Saturday, March 20, 2010

Jack Sprat and the semantics of startups

"Jack Sprat could eat no fat.
His wife could eat no lean.
And between the both of them, you see
They licked the platter clean."

It looks like we've got yet another semantic dustup going on in Startup City. A couple of weeks ago it was about ridding the world of the term "fail fast", and last week, a battle broke out between Lean and "fat" startups. The breaker-outer was Ben Horowitz of Andreessen Horowitz, who wrote an op-ed piece for the Wall Street Journal's All Things Digital website titled  "The Case For the Fat Startup." In his article, Horowitz reviewed the history of Loudcloud and Opsware, the companies that he and Marc Andreessen co-founded, and argued, in his words, 'The best companies can raise money even in this market. If you are one of those, you should consider raising enough to wipe out your competition."

Fred Wilson, a well-known New York-based VC, argued in his blog post titled "Being Fat Is Not Healthy" that "I have never been involved in a successful software-based web service that raised and spent boatloads of money before it found it's (sic) sweet spot." He points out that Loudcloud and Opsware raised $350MM in four rounds of financing, including an IPO, in the space of 15 months.
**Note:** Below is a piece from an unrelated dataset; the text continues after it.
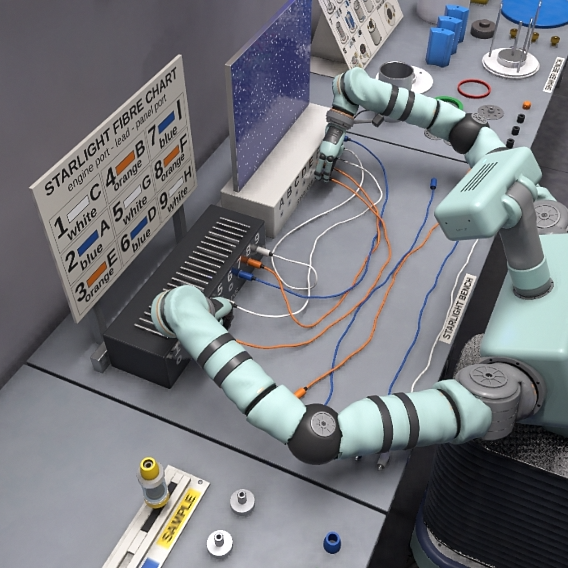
The only reason that they were able to do that was because the companies had been co-founded by Marc Andreessen, and Netscape made a bunch of people rich.
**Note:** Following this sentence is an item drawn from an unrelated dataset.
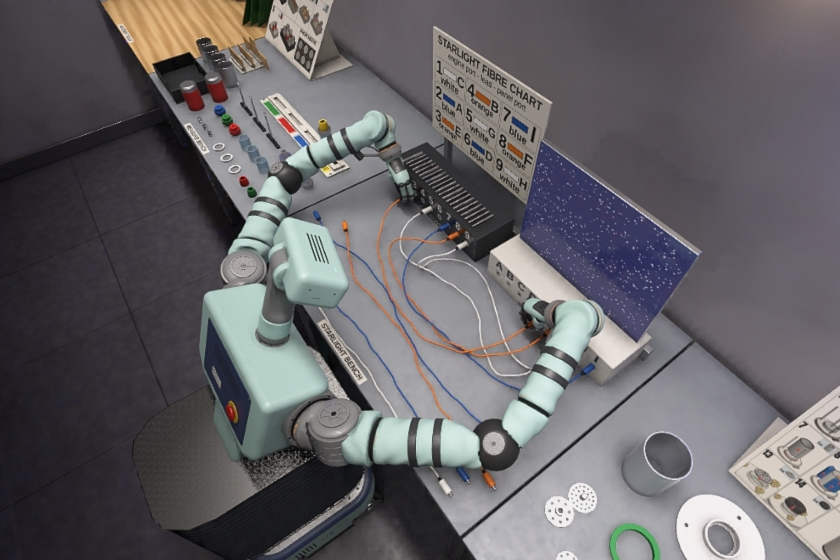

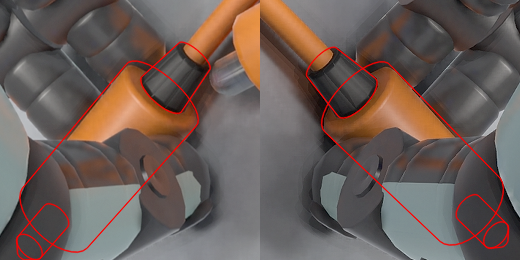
If Loudcloud and Opsware had been founded by two different people, even if their resulting services and products were exactly the same, they would have had a dramatically different outcome, because they would have only been able to raise a fraction of the capital. In statistics, we call something that is so far outside the realm of normal occurence an "outlier". Loudcloud and Opsware were outliers, and using an outlier as proof of the validity of a concept is like saying "I won $10 million in the lottery, so anyone can do it." Technically, yes, "anyone" can do it, but the odds against it are astronomical.

Wilson argues that once you've got your product/market fit right and you're sure that you're pursuing a real market and not a mirage, then go ahead and raise all the money that you can. Loudcloud didn't do that. It raised and spent an enormous amount of money only to learn that it didn't have a good product/market fit. (Horowitz claims that Loudcloud had, in fact, found a viable product/market fit, but then why did he decide to sell it off and focus on software?) It could have learned that it had an insufficiently appealing product/market fit by spending only a fraction as much as it did, and then put its resources into the real market opportunity that it finally identified. And it's true that reaching a product/market fit isn't a binary decision; it takes time. However, I'd argue that you want to floor the accelerator when you've found the right fit, not the first fit.
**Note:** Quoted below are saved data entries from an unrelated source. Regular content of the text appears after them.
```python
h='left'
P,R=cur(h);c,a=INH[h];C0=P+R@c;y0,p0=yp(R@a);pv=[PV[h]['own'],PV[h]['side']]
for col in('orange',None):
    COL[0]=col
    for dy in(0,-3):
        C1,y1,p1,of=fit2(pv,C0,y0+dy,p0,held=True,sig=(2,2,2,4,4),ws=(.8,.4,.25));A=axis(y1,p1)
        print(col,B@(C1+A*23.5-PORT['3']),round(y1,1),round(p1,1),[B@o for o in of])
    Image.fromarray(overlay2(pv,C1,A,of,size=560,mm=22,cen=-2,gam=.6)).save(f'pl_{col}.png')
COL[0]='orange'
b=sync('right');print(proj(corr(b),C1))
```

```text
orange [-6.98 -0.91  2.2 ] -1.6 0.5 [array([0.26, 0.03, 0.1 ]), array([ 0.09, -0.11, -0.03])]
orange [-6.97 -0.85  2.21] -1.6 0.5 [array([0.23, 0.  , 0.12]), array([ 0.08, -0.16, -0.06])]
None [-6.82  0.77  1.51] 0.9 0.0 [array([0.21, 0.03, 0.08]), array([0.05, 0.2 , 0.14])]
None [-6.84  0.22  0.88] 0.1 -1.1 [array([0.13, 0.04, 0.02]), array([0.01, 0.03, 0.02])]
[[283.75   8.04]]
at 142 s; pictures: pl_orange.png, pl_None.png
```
I worked with Ben at Netscape, and I consider him a friend, but the approach he advocates smacks of both "Ready, Fire, Aim" thinking and the now-discredited "get big fast" philosophy of the dot-com boom. I'd argue that Loudcloud spent the money because it had access to the money. If it hadn't had access to so much money, it would have been run very differently.

When you know that what you're doing is right, by all means raise the money you need to "crush your competition." There are also businesses where the capital investment required to even figure out if you're going in the right direction is so high that there's no alternative to being a fat startup. But for most software companies, being fat won't be a winning strategy for either entrepreneurs or investors.